Amalgame était un succès retentissant pour la Compagnie, qui prétendait lancer la seconde phase de son projet, Chim-3.223 n'en étant en fait que le prologue.
La Matrice gestatrice, dans le sens propre du terme.
Le centre n°166 de la Compagnie devant pour diverses raisons être fermé, on décida de transférer la chose dans le centre 432, situé dans la région de la ville japonaise de Seikusu. Un voyage normalement anodin, préparé de longue date pour éviter tout imprévu. La Compagnie avait bloqué le trafic aérien de la zone à son seul usage, vérifié des centaines de fois que les montagnes boisées étaient désertes. A l'intérieur du Jumbo Jet qui transportait Amalgame, celui-çi s'agita alors soudainement en prenant au dépourvu ses gardes. La chose s'attaqua d'abord à ceux qui connaissaient les ordres à prononcer pour la faire obéir : les tentacules leurs broyèrent si fort la gorge que la pression sanguine fit voler leurs yeux hors de leurs orbites. D'autres l'attaquèrent bien, mais la chose résista aux mitrailleuses comme si elles n'avaient craché que des perles de polystyrène. Les fous connurent le même sort et bientôt la garde présente fut entièrement décimée, ne laissant que des pilotes impuissants face à la créature qui les massacra, faisant s'écraser l'avion sur les montagnes qui bordaient la fourmillante métropole.

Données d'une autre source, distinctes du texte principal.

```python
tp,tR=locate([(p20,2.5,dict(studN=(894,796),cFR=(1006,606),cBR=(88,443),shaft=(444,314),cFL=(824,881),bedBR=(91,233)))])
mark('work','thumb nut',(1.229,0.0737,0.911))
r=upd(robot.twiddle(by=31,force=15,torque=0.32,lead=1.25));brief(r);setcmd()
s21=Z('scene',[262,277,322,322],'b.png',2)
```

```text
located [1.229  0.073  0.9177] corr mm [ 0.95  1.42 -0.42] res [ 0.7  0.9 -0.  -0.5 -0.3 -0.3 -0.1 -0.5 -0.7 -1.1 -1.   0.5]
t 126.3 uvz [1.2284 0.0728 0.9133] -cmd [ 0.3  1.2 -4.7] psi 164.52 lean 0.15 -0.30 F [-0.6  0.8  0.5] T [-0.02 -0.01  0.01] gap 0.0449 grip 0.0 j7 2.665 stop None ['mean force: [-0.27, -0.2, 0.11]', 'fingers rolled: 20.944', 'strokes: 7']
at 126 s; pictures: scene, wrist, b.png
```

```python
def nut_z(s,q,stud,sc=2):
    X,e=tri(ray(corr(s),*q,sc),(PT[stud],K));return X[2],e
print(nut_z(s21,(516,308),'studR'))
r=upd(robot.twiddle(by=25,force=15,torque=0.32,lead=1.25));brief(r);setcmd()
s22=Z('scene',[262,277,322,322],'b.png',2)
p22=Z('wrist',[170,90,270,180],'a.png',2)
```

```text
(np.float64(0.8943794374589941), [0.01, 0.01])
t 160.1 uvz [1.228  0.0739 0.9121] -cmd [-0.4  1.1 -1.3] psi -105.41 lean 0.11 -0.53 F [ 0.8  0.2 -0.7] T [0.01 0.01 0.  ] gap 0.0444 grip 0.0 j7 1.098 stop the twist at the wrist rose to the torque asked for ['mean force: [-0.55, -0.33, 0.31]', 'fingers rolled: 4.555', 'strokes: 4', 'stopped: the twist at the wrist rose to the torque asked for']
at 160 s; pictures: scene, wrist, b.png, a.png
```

On ne retrouva que la carcasse du Jumbo et les corps calcinés des gardes éparpillés dans la zone du crash. Nulle trace d'Amalgame, décrété comme en fuite et extrêmement dangereux.
J'ai volontairement laissé bien des points obscurs sur l'histoire et les capacités / particularités d'Amalgame, afin de pouvoir les développer librement dans le jeu avec le concours d'éventuels partenaires disposés à fouiller un peu le personnage. Ainsi, certains pouvoirs par exemple ne seront révélés qu'avec le jeu.